In our study, seizure clusters were the most frequently observed pattern (41.2%). The literature has shown that seizure clusters may constitute a threshold for the development of SE.18 From this perspective, early intervention in seizure clusters is of critical importance. Accordingly, all patients with seizure clusters in our cohort received oral or intravenous medication loading immediately following seizure clustering. In addition, no serious traumatic injuries or cardiac arrest occurred in any patient in the study group. The absence of progression to SE in patients with seizure clusters and the lack of traumatic complications are consistent with literature findings indicating that continuous observation and rapid intervention strategies significantly improve the safety profile during VEM.6, 18 The fact that only two patients required intubation under a benzodiazepine-based rapid intervention strategy further supports the effectiveness of structured safety protocols.

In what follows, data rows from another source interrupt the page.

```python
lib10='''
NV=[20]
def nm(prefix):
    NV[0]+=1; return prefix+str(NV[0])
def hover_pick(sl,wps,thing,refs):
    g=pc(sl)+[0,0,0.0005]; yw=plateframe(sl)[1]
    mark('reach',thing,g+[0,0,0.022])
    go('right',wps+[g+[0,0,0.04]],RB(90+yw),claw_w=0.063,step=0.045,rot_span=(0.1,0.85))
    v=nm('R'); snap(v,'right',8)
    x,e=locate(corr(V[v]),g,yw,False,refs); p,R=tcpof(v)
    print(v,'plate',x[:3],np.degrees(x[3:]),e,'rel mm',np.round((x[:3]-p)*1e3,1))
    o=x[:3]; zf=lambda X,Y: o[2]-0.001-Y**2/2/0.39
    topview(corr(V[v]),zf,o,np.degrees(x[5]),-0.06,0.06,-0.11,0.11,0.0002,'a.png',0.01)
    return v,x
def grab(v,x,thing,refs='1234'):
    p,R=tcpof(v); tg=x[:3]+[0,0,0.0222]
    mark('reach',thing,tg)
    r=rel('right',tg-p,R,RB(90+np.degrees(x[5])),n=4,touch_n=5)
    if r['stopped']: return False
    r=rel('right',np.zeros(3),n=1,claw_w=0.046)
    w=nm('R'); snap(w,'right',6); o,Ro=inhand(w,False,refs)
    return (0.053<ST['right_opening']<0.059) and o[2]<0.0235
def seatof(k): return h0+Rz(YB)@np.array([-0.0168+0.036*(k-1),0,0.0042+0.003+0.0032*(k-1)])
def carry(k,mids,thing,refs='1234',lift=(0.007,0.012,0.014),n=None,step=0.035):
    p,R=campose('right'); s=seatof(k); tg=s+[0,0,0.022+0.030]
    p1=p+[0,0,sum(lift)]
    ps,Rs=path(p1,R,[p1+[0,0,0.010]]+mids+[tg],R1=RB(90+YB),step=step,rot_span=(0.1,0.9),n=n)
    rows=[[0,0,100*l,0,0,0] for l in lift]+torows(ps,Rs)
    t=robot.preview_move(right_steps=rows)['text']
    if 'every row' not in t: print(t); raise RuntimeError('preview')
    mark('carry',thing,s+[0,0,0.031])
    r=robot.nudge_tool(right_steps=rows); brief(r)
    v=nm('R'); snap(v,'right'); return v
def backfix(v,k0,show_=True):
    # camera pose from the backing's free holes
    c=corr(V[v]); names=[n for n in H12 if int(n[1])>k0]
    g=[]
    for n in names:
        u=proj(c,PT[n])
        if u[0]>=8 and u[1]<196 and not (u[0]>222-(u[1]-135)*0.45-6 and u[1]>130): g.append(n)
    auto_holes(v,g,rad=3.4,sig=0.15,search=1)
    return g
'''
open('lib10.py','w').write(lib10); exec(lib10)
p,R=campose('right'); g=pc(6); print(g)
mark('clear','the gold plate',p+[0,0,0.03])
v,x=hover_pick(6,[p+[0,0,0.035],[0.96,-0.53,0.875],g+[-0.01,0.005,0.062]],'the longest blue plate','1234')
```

This study also demonstrated a significant association between seizure patterns and the presence of structural lesions on MRI. The higher frequency of structural lesions in SE patterns suggests that epileptic networks may become more easily sustained on a background of structural damage. This finding is consistent with previous studies reporting a higher risk of SE in structural epilepsies.5
An important methodological consideration in this study is the heterogeneity of ASM tapering strategies. ASM reduction was individualized for each patient to reflect real-world clinical practice in VEM units; however, this variability limits the ability to standardize the effects of ASM withdrawal on seizure occurrence and may introduce bias into the dynamics of provoked seizures. In particular, withdrawal of GABAergic agents such as benzodiazepines may significantly reduce inhibitory tone and lower the seizure threshold, thereby facilitating seizure clustering or SE. Previous studies have emphasized that both the type of ASM and the rate of withdrawal may influence seizure risk during VEM.13, 14
Study Limitations
In addition, the retrospective design of this study entails a risk of information loss due to incomplete clinical records, and the relatively small sample size from a single center may limit the generalizability of the findings. Therefore, prospective, multicenter studies with standardized protocols and larger patient cohorts are required to confirm these results.
CONCLUSION
Due to the inherent nature of investigation and monitoring during VEM, the risk of seizure clusters or SE is not negligible. Early intervention strategies, predefined and tailored to the patient’s clinical and EEG characteristics, are crucial for reducing morbidity and mortality.